Abertas as inscrições para o Prêmio Jovem Cientista

Em sua 28ª edição, prêmio procura inovações no setor de alimentos 

Bruna Hirano

O Prêmio Jovem Cientista está com as inscrições abertas até o dia 19 de dezembro. O tema deste ano é Segurança Alimentar e Nutricional e foi proposto com a intenção de impulsionar os candidatos a buscar soluções para diversos problemas que afetam o setor de alimentos. Os subtemas do prêmio são desnutrição e obesidade da população, formas de produzir alimentos sem degradar o ambiente, acesso a alimentos saudáveis para todos, novas tecnologias para produção de alimentos saudáveis e funcionais da biodiversidade brasileira e inovação em política de segurança alimentar para a merenda escolar. Essas são algumas opções de abordagem entre as onze linhas de pesquisas para mestres, doutores e estudantes de ensino superior e cinco subtemas para estudantes do ensino médio.

Divulgação do Prêmio Jovem Cientista

(Créditos: Divulgação/Prêmio Jovem Cientista)

O prêmio 

O Prêmio Jovem Cientista foi instituído em 1981 pelo Conselho Nacional de Desenvolvimento Científico e Tecnológico (CNPq) e, desde então, acompanha a trajetória acadêmica e profissional de todos os seus vencedores. As gratificações vão desde bolsas de estudos do CNPq até valores em dinheiro e computadores. Os prêmios para os primeiros lugares são R$35 mil na categoria mestre e doutor, R$18 mil para a categoria estudante do ensino superior e um Macbook Pro 13″ para a categoria estudante do ensino médio.

Ganhadores das edições anteriores

Gustavo Meirelles Lima é o ganhador da edição de 2013 do prêmio, cujo tema foi “Água – Desafios da Sociedade”. O que o motivou a participar foi a sua formação em Engenharia Hídrica e a linha de pesquisa desenvolvida em seu mestrado, que contemplava uma das categorias.

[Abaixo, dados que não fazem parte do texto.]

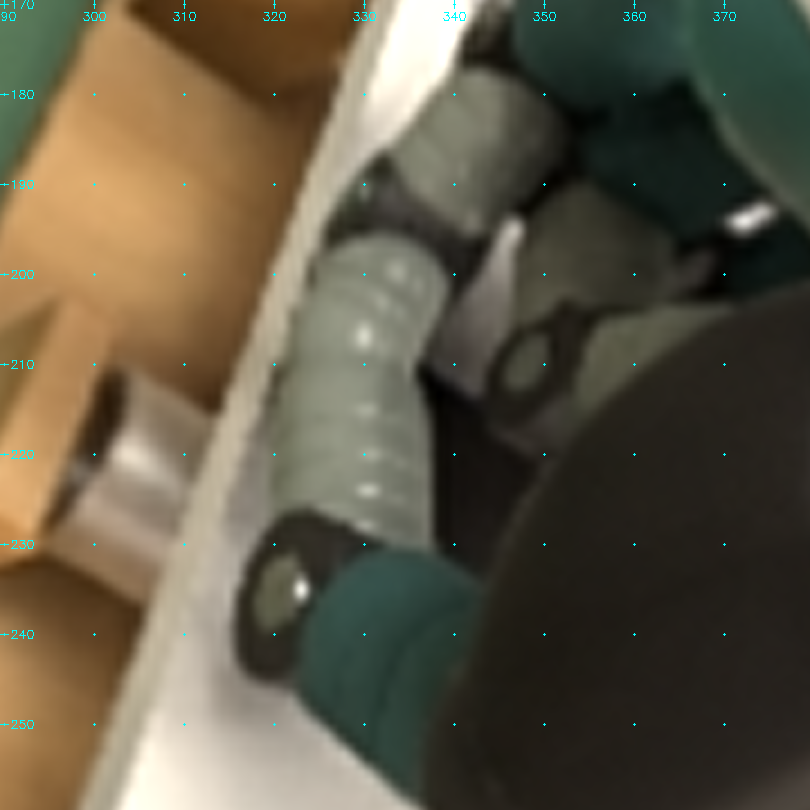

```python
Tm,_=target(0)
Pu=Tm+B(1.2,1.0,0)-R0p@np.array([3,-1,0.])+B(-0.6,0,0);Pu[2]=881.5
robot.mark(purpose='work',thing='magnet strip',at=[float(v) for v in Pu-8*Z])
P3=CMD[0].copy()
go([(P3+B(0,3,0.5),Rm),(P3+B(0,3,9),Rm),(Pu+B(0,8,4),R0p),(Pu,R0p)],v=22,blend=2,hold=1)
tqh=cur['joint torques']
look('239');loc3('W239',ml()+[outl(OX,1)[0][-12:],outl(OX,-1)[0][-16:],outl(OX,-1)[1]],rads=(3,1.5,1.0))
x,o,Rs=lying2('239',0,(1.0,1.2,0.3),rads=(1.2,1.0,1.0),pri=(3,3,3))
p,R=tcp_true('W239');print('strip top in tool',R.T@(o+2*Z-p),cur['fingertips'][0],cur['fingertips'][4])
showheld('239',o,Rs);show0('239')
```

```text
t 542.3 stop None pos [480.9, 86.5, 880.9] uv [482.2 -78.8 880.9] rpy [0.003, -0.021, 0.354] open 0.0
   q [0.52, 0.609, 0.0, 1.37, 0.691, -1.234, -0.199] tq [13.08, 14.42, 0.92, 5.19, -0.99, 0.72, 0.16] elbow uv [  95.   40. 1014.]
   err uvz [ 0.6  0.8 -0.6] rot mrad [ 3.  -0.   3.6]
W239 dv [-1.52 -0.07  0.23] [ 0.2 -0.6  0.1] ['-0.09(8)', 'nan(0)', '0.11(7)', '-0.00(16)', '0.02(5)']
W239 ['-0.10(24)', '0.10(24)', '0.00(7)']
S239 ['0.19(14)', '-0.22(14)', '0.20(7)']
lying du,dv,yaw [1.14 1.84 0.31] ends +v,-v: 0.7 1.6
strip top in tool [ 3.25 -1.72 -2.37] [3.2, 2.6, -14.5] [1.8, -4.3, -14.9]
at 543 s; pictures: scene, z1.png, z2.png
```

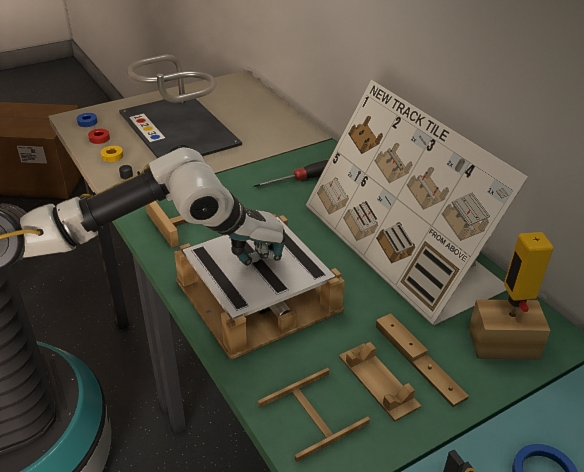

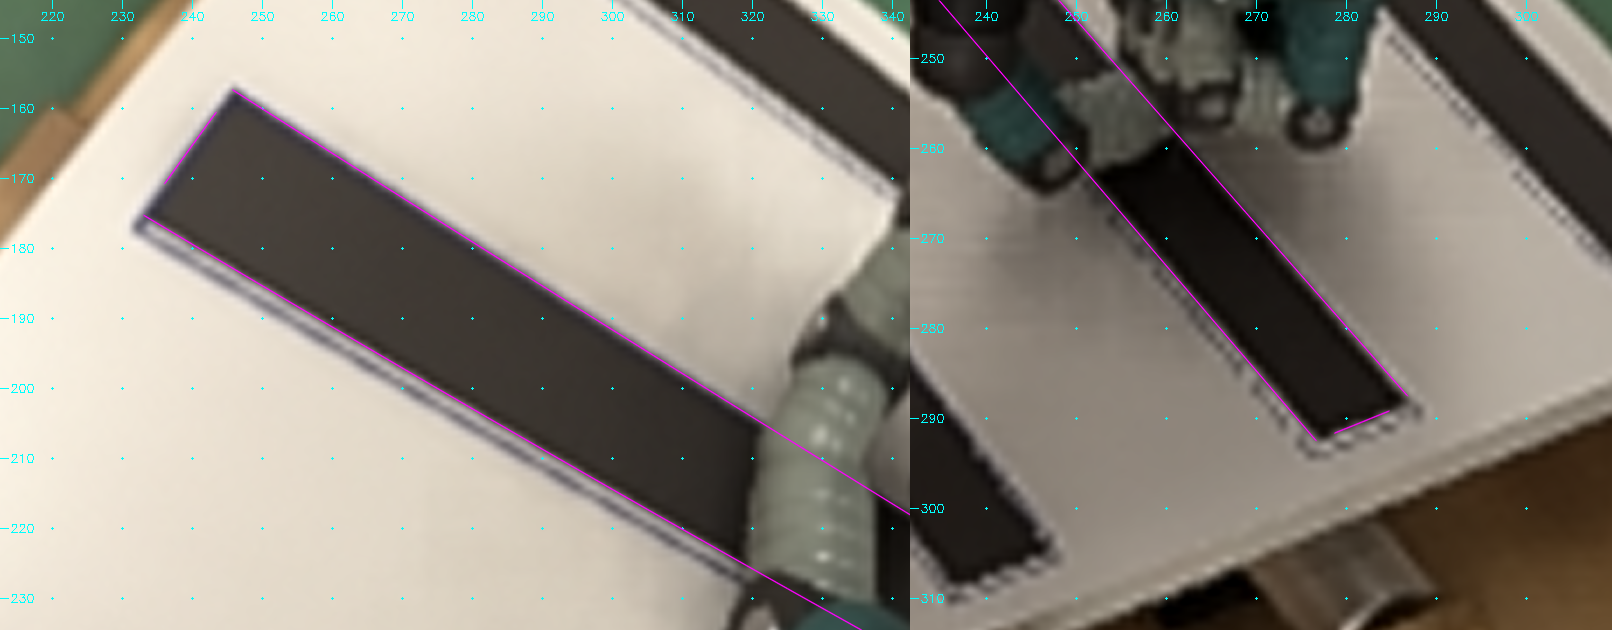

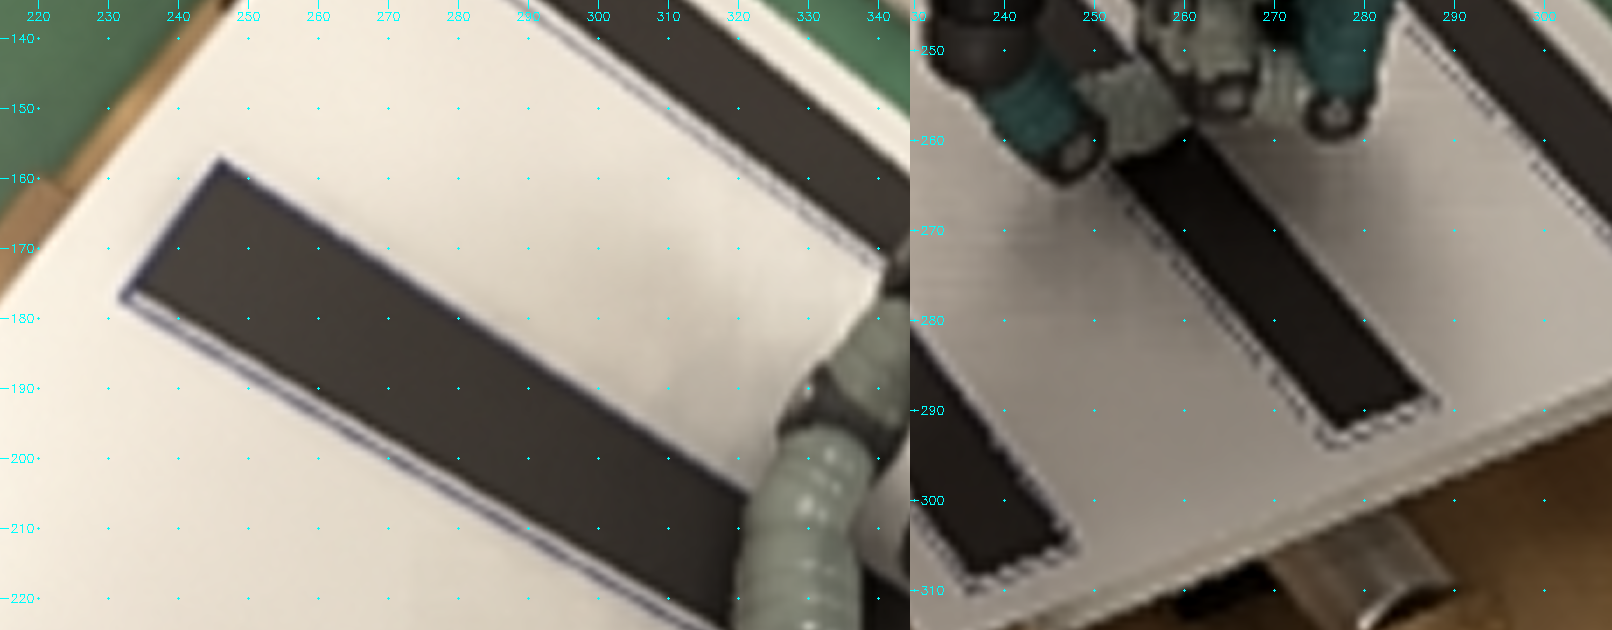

O projeto foi sobre a geração de energia em sistemas de abastecimento de água. “Alguns dos sistemas são favorecidos por sua topografia e praticamente não consomem energia para produzir e distribuir água. Entretanto, muitos deles sofrem com problemas de alta pressão na rede, o que gera um maior volume de vazamentos e uma frequência maior de rompimentos das tubulações. Nossa ideia foi aproveitar esse excesso de pressão para gerar energia, além de controlar a pressão na rede, gerando um duplo benefício. Para isso, utilizamos bombas funcionando em reverso como turbina para reduzir o custo do projeto, realizando o estudo de três sistemas diferentes, o que permitiu a grande viabilidade econômica. Também fizemos ensaios em laboratório para comprovar a viabilidade técnica”, explica o ganhador.

Inscrições terminam em dezembro (Foto: Divulgação)

As inscrições para o prêmio terminam em 19 dezembro. (Créditos: Divulgação)

A principal dica de Gustavo para quem quer participar da edição deste ano é que o candidato se dedique a fazer algo que goste. Com isso, segundo ele, o resto é apenas uma consequência. “Os frutos do trabalho serão colhidos na frente, talvez não no Prêmio Jovem Cientista, mas no mercado de trabalho ou em outras premiações. Acho que o fundamental é não subestimar seu trabalho. Toda pesquisa é relevante de alguma forma”, explica.

Outra dica importante vem do vencedor do ano de 2012, Rodrigo Gonçalves Dias. Naquele ano, o tema era “Inovação Tecnológica nos Esportes”. O vencedor afirma que é preciso se dedicar, ser honesto e transparente em todos os sentidos. “No momento certo para se alcançar o sucesso, o universo irá conspirar a favor. A todo o momento, quando estiver se preparando para se inscrever no PJC, tenha sempre em mente que o vencedor não necessariamente será você e deseje que o prêmio seja realmente dado àquele que mais o merecer”, orienta.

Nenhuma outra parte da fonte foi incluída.